Ces derniers temps, il est de plus en plus question d’une procédure appelée Habeas Corpus. De quoi s’agit-il réellement ?

Il s’agit de la loi n°2006/015 du 29 décembre 2006 modifiée par celle n°2001/027 portant organisation judiciaire et du code de procédure pénale camerounais adopté en 2006… c’est une procédure qui est ouverte à toute personne qui estime que son arrestation ou sa détention est illégale ou qu’elle a été faite en violation de certaines formalités prescrites par la loi. Cette procédure est également ouverte à toute personne relaxée ou acquittée par le juge pénal mais qui reste gardée en détention pour les mêmes faits.

Concrètement, comment se déroule cette procédure ?

La requête est formulée soit par la personne arrêtée ou détenue, soit par son mandataire. Elle est adressée au président du Tribunal de grande instance (TGI), lequel saisi, transmet un exemplaire du dossier au parquet pour les réquisitions. Ensuite, le juge statue, après les observations du requérant et du parquet. Et s’il estime que la requête est fondée, il ordonne la libération immédiate du requérant.

Sa décision est susceptible d’appel dans les 5 jours qui suivent. Et la juridiction compétente en appel est tout aussi le résident de la Cour d’appel ou tout magistrat délégué par lui. Cette procédure est décrite à l’article 18 alinéa 2 de la loi n°2006/015 du 29 décembre 2006 modifiée par celle n°2001/027 portant organisation judiciaire et aux articles 584 et suivants du code de procédure pénale.

Dans le cadre de cette procédure, les audiences sont-elles publiques ou à huis-clos ?

Pour répondre à cette question, il faut faire le distinguo entre la juridiction du Tribunal et celle de son président. Dans le premier cas, le tribunal saisi et statue dans la salle dite d’audience publique. Dans le second, le président statue dans son cabinet. S’agissant de la procédure d’Habeas corpus, la juridiction compétente est le président du TGI qui statue dans son cabinet, en chambre de conseil.
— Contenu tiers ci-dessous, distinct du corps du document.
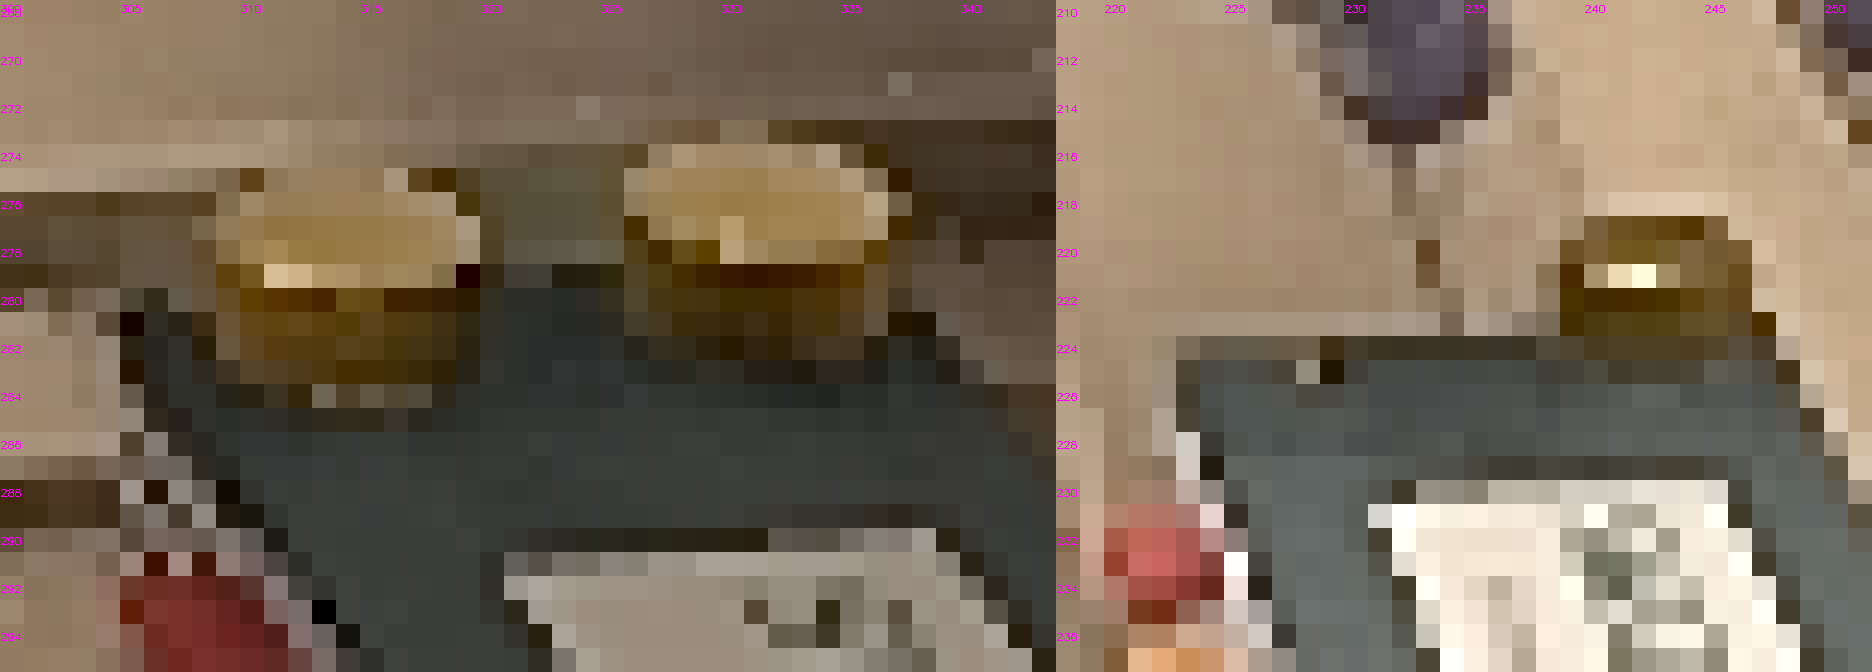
Ce qui veut dire dans la pratique que chaque requérant entre à son tour chez le juge.

L’actualité révèle des cas de traitement de ces procédures où les requérants dénoncent l’absence du public à l’audience, qu’en est-il exactement ?

Ne participent au procès que le requérant, son ou ses conseils et les membres de la juridiction. Peut-être souhaitez-vous savoir si l’audience est publique ou à huis-clos. L’audience se passe au cabinet du juge, en chambre de conseil. Elle n’est publique que pour les acteurs que je viens de désigner. Il en est ainsi en instance et en appel. Ce n’est donc pas une audience ouverte au public. Et le fait pour elle de se tenir en chambre de conseil ne veut pas dire qu’il s’agit d’un huis-clos.
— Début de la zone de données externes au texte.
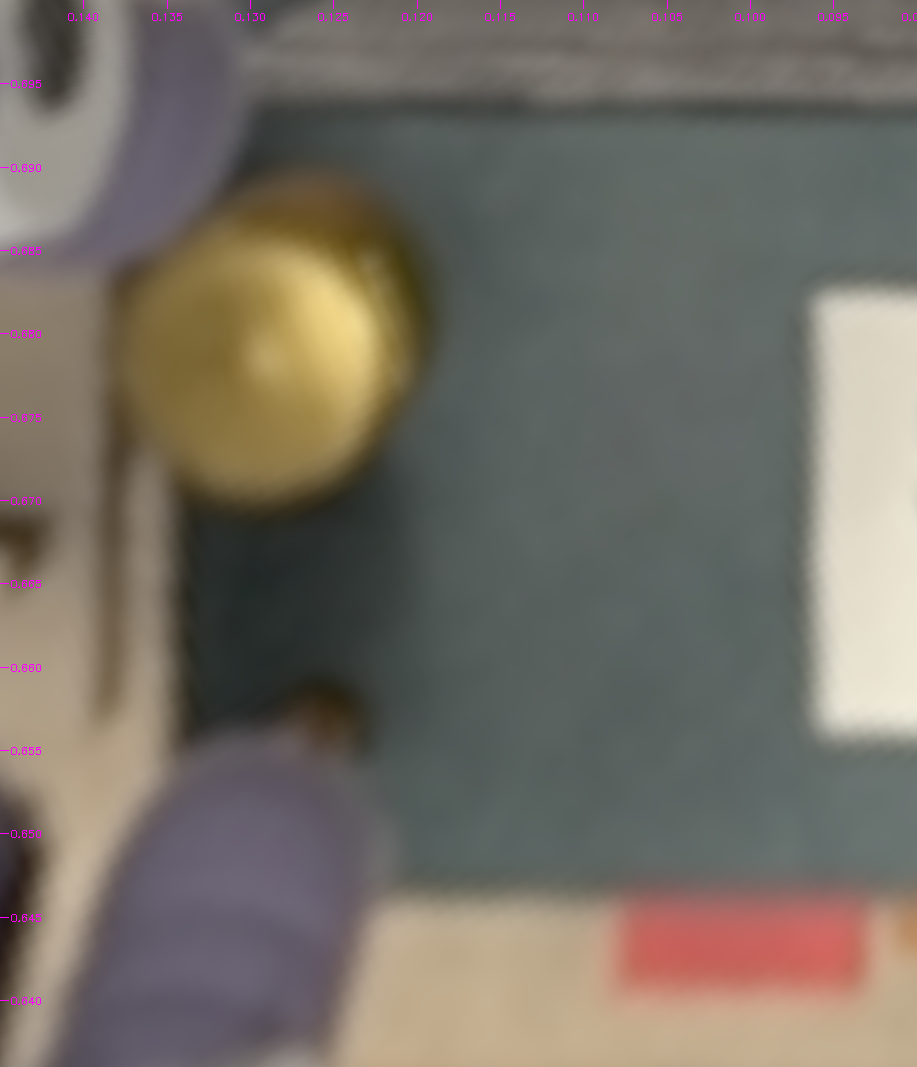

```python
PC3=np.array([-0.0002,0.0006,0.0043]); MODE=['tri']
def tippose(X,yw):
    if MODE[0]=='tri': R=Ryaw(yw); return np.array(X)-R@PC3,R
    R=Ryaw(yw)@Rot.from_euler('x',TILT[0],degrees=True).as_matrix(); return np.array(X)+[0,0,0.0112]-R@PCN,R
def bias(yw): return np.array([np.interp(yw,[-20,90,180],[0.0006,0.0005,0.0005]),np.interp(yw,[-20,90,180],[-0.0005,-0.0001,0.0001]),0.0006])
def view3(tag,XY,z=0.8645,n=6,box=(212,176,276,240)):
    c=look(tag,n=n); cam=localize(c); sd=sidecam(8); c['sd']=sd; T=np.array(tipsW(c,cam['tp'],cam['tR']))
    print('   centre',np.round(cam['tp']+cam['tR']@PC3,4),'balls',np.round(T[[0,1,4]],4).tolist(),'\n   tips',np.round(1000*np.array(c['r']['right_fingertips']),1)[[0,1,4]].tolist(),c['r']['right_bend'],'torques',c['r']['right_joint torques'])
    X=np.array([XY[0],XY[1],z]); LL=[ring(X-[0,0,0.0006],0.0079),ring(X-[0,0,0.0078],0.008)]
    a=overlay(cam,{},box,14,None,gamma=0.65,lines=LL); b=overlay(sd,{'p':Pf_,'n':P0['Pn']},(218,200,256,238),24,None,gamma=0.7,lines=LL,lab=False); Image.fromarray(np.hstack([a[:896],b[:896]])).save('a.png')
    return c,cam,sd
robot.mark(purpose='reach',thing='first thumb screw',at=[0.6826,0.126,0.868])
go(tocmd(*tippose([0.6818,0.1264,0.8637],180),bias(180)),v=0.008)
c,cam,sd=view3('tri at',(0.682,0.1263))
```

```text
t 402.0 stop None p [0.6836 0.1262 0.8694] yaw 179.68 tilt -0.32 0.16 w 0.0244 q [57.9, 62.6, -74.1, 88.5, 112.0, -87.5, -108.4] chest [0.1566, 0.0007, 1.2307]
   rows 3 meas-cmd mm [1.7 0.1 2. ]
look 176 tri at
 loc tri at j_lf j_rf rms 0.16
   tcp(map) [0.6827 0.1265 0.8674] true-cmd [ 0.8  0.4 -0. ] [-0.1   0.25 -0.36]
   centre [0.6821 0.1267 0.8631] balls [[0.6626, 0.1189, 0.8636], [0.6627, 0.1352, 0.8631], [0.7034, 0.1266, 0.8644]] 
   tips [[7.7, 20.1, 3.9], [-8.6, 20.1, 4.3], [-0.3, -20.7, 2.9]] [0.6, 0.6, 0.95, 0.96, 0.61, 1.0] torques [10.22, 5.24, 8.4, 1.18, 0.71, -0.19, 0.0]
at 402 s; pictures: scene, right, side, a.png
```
Est-il permis de juger un accusé dans ces conditions ?

L’audience de l’Habeas Corpus n’est pas celle où l’accusé est jugé. C’est une audience qui n’a vocation à ne statuer que sur l’arrestation ou la détention, illégale ou non, de l’accusé.

Pourquoi ne peut-on juger des cas d’Habeas Corpus en audience publique ?
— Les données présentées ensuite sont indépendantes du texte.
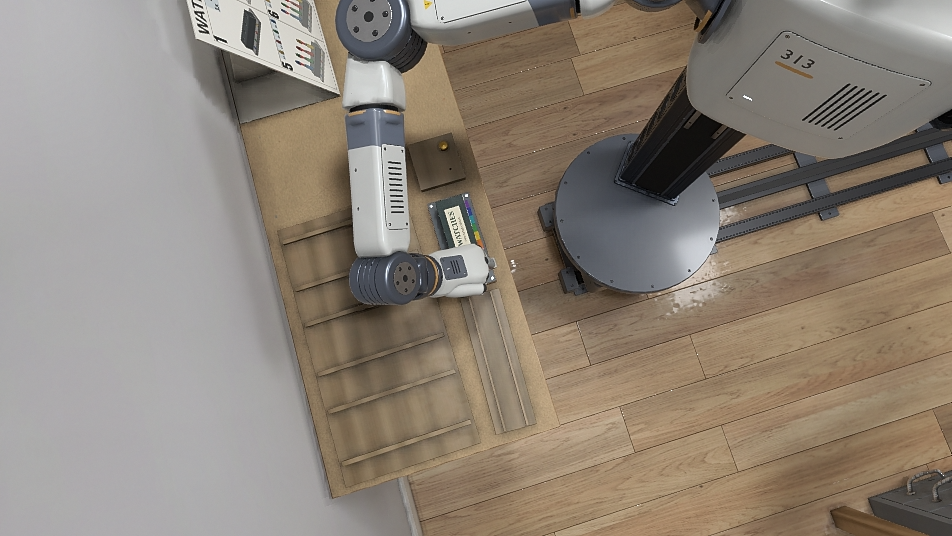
La loi est ainsi faite. Il faut la respecter. Et son application ne doit pas varier en fonction des requérants ou des dossiers. Les procédures d’Habeas corpus sont jugées par les présidents des juridictions, et s’agissant de cette matière, les juges ont toujours statué en leur cabinet, en chambre de conseil, et non en salle d’audience publique.